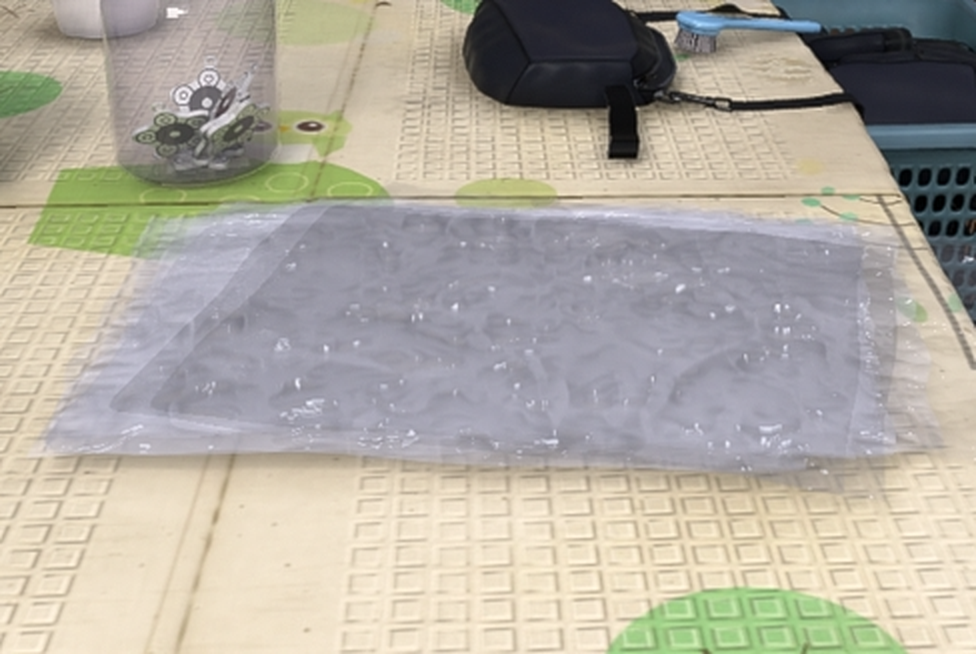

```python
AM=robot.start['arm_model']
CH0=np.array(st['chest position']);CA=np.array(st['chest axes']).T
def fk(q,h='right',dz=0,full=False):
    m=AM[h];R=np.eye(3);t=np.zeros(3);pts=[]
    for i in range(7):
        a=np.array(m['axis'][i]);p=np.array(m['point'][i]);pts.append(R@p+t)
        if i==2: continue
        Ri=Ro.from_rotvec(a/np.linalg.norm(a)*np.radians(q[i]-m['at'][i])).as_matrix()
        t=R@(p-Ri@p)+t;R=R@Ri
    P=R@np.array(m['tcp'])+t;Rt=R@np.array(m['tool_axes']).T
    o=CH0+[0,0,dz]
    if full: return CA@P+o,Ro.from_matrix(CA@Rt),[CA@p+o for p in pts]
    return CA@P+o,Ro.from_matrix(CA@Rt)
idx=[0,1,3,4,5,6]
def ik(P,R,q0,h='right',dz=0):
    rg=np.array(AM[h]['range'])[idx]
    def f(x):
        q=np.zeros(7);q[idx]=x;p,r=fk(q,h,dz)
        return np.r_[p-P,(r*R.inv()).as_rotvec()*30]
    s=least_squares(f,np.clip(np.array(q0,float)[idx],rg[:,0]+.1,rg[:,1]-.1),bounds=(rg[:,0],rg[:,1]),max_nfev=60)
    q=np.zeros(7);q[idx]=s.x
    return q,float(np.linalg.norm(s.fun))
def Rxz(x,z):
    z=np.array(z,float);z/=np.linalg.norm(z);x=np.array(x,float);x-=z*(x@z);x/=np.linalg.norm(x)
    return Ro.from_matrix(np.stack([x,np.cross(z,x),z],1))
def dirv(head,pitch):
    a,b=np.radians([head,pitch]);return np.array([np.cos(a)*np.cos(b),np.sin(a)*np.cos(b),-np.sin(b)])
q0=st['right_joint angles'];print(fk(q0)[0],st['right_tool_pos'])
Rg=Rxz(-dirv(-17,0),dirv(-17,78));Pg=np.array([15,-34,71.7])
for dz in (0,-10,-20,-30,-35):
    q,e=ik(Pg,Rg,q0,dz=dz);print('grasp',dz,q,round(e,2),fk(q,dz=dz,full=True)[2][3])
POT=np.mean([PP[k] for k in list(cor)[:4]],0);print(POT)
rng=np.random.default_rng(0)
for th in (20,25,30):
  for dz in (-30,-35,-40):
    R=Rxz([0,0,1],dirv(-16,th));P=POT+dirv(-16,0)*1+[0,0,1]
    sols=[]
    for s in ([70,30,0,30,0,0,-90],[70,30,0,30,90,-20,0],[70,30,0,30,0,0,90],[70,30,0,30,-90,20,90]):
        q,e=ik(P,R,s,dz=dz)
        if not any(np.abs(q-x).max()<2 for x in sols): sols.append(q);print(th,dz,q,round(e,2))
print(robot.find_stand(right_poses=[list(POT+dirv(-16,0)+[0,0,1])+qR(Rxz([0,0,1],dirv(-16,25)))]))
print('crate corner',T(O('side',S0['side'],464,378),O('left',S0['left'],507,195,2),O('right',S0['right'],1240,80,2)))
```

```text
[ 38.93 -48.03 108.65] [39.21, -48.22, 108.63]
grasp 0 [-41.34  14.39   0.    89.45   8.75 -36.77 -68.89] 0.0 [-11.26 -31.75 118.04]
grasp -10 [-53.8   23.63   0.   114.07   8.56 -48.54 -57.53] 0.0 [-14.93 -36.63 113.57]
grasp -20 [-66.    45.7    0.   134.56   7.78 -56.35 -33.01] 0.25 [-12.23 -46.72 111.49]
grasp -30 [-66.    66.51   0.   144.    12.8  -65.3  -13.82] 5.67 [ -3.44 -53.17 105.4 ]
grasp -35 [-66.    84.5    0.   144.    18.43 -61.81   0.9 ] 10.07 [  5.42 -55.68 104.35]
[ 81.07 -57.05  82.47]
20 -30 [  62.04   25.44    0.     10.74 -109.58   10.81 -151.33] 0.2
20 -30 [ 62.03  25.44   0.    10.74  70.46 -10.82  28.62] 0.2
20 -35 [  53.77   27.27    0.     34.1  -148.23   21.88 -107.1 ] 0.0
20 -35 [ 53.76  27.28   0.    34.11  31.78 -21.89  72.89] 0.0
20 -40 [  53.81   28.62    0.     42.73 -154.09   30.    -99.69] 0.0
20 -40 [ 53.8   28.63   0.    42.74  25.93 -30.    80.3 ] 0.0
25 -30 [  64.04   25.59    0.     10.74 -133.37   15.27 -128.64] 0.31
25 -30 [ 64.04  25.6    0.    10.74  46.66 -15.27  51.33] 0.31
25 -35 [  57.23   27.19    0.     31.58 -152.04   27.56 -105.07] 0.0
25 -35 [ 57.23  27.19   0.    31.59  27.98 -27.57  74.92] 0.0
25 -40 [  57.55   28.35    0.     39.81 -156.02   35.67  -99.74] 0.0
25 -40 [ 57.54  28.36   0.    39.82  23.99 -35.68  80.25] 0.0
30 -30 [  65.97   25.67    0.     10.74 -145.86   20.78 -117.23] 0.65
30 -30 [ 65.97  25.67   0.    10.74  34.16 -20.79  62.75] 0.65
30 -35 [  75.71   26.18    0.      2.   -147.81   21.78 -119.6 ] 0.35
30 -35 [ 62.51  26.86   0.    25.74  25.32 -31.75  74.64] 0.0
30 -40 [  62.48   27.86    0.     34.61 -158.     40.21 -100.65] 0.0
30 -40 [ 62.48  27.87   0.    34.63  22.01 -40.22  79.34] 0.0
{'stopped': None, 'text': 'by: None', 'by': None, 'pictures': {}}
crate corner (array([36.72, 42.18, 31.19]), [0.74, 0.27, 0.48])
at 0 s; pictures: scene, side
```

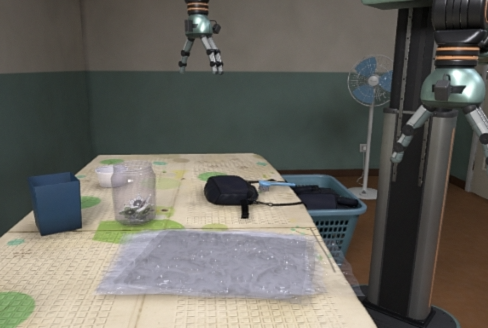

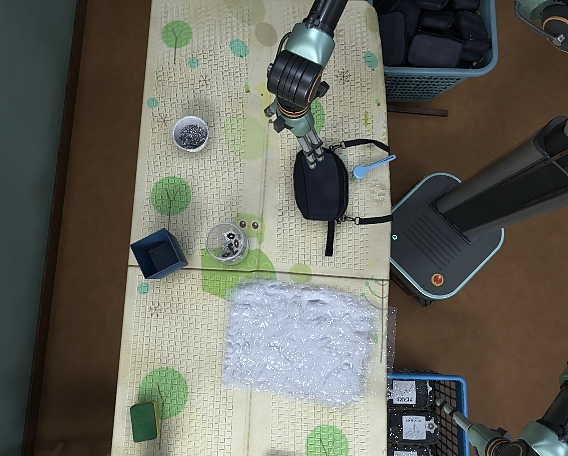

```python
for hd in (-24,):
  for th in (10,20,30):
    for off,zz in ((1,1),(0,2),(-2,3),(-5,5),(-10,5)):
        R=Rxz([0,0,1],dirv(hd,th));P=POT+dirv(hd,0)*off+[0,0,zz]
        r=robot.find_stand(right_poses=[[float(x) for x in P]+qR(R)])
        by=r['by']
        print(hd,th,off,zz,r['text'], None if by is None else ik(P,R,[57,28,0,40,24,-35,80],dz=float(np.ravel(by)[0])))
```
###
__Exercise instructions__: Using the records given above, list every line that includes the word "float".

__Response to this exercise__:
    s=least_squares(f,np.clip(np.array(q0,float)[idx],rg[:,0]+.1,rg[:,1]-.1),bounds=(rg[:,0],rg[:,1]),max_nfev=60)
    return q,float(np.linalg.norm(s.fun))
    z=np.array(z,float);z/=np.linalg.norm(z);x=np.array(x,float);x-=z*(x@z);x/=np.linalg.norm(x)
        r=robot.find_stand(right_poses=[[float(x) for x in P]+qR(R)])
        print(hd,th,off,zz,r['text'], None if by is None else ik(P,R,[57,28,0,40,24,-35,80],dz=float(np.ravel(by)[0])))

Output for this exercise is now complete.